Build-A-Bear isn’t for the middle class. I’m glad you guys got your B-A-B time in, though, when you were little. Watching you kiss the heart before they stitched it up inside your bear? Purely awesome. Kind of gives a kid a glimpse into what we feel like as parents.
Only we don’t get to kiss your heart.
3. Why don’t women have facial hair?
Geez. This one’s embarrassing to look up at work. (Pretty sure a designer walked by and saw it on my screen. My Creep Index: 10. So I just called up the Wikipedia page on Stradivarius to keep on my display. Distinguished gentleman index: 2. (I do have two Darth Vaders on my desk. Only so much I can do.) )
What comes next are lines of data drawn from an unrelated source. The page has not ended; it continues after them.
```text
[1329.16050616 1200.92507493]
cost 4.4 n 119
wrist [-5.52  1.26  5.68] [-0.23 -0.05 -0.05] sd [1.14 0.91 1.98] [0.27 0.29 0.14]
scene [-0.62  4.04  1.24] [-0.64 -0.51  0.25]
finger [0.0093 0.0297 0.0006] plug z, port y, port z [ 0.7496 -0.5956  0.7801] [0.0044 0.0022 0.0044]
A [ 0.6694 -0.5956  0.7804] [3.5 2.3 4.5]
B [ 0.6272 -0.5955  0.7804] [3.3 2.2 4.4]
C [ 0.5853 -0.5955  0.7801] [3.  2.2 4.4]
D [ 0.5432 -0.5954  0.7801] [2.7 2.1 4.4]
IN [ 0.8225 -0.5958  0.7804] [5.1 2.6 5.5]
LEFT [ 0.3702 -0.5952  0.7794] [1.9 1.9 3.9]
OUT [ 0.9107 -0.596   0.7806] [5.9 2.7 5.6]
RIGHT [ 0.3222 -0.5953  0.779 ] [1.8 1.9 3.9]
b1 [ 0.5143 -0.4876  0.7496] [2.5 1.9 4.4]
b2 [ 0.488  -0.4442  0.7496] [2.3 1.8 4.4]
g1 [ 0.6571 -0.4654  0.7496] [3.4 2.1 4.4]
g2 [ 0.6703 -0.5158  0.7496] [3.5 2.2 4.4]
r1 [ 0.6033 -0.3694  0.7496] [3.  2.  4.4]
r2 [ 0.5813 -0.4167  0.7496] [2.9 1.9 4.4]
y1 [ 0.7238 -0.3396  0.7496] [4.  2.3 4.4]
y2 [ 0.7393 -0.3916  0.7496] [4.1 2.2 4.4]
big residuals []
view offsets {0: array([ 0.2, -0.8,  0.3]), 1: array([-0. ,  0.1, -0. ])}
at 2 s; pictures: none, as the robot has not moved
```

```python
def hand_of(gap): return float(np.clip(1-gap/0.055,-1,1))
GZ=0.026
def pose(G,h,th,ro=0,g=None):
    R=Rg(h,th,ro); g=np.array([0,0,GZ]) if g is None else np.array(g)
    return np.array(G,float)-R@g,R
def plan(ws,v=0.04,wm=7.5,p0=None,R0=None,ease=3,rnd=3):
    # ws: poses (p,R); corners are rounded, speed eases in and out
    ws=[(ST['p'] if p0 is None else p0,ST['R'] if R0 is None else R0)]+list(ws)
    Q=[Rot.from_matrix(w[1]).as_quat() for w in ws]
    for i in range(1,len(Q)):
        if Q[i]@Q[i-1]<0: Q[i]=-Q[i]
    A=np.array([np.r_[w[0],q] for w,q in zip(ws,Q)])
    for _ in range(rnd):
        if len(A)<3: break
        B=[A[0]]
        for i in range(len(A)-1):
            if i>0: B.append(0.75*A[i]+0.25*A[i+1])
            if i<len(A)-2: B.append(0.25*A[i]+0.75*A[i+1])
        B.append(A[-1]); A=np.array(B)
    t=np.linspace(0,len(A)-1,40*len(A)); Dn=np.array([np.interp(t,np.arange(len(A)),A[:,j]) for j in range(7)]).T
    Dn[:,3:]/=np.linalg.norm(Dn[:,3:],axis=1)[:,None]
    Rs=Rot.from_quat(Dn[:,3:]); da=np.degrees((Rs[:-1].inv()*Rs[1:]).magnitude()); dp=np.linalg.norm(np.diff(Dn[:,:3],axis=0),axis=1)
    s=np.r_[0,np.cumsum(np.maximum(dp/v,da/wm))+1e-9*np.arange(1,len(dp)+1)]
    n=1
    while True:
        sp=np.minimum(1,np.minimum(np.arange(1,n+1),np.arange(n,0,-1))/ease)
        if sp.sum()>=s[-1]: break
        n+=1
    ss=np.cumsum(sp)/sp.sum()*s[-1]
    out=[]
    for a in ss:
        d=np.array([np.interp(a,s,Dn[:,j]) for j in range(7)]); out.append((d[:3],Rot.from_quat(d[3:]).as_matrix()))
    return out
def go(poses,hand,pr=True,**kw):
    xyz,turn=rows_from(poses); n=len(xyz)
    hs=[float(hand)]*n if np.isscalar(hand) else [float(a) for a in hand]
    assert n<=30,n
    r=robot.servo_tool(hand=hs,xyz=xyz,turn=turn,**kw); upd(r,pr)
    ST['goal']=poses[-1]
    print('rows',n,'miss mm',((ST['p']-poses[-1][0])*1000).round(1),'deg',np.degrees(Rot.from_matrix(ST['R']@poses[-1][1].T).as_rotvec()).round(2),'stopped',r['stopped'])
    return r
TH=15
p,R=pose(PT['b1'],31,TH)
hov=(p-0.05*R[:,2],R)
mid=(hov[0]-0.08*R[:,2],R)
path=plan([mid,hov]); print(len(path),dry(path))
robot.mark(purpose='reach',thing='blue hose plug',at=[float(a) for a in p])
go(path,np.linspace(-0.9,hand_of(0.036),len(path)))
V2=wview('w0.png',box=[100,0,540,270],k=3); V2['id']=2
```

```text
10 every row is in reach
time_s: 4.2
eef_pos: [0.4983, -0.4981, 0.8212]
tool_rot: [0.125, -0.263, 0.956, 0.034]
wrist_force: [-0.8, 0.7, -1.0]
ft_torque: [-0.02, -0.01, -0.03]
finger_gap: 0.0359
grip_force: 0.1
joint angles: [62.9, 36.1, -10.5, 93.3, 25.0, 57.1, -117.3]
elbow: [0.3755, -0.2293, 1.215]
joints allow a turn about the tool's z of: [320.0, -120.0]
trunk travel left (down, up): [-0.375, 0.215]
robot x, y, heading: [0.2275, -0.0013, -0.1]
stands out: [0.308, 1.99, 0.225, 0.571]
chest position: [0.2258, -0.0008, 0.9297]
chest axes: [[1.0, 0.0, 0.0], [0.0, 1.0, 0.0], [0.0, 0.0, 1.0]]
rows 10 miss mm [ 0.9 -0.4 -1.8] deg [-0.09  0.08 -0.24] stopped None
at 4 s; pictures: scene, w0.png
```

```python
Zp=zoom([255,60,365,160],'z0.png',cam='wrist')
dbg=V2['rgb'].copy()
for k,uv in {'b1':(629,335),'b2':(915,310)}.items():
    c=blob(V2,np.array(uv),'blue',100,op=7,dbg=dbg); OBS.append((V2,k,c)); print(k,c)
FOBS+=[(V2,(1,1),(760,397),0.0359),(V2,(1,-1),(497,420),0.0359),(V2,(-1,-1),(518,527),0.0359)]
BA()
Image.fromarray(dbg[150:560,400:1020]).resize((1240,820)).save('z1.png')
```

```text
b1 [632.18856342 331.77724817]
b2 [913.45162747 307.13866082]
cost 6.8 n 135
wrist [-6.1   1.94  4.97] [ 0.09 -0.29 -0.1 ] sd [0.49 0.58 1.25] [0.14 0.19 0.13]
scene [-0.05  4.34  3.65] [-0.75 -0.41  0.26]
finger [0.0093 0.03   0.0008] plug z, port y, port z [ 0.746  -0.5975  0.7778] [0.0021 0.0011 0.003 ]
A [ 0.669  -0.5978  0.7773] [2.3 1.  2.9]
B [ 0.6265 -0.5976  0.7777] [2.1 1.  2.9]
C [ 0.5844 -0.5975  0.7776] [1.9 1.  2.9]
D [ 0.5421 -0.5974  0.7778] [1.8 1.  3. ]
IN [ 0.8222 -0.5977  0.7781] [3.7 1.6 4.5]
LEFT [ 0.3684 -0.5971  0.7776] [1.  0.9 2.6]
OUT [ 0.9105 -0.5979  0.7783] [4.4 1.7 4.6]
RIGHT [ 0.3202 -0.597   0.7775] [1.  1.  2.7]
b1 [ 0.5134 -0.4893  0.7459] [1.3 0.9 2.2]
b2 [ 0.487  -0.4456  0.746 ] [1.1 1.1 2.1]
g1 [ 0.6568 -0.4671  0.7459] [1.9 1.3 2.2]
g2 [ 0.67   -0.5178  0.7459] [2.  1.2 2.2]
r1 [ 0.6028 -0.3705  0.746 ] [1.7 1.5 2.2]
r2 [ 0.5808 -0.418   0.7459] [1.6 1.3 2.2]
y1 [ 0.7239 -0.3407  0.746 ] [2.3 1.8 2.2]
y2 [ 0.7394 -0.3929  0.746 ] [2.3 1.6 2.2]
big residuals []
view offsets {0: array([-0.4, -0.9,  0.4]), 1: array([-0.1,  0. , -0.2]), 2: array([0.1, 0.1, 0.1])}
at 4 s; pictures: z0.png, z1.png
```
Blame it on androgens. That’s the hormone we fellas carry way more than women do. It gives us whiskers on our lip first, then cheeks, then chin. When we’re growing it out, we look like molting geese who’ve been tumble-dried with the world’s lintiest socks.
My beard comes out mostly gray, so when I grow out some chin music, I look like Michael McDonald, circa 1985. It doesn’t match. Turns out, it’s because the hair follicles on our faces fade out quicker than the ones on our head. Eventually, I’ll be full-on Kenny Rogers.
4. Do cities have official colors?
Some are unofficially official.
Pittsburgh’s sports teams – the Steelers, Pirates and Penguins – share a black-and-gold color scheme. The city’s crest features black and gold (also, a lion, a chained-up antelope and a stork, but that’s neither here nor there.) Toronto teams sport mainly blue.
Miami has splashes of colors common to Floridian gaudiness, with teals and oranges. The Miami Heat’s black-and-red scheme could use some infused Florida flash. Outside of sports teams, cities do have a color palette – and it’s nothing contrived. Check it out.
5. What’s persnickety?
Persnickety means you pay attention to stuff that doesn’t matter.
Call it careful. I call it narrow-minded. Tunnel-visioned. A set expectation of what’s important, only, the things found important likely fit well in the trivial bucket. Not that I’m judge and jury for what’s left in and what’s left out.
I do think part of being a good teammate is having a teammate’s back, even if she’s not at her best. Tactically or verbally.
I do think kids make mistakes and realize their mistakes, and don’t need a grownup to always yell at them because they know they’ve made the mistake.
I do think Star Wars in the mainstream makes a purist like me squirm a little – but if it means more people can enjoy what we love, I’m good with that.
I do think a city’s landmarks and clichés and touristy spots help identify it – but finding the town’s best mom-and-pop pizza joint shows me more about its color than anything.
I do think Hope Solo will be missed. And we’ve done a great disservice to her, and her team, and girls’ soccer overall. You needn’t be perfect to have worth and a place.
And I do think Pluto’s a planet. Dwarf planet, my arse.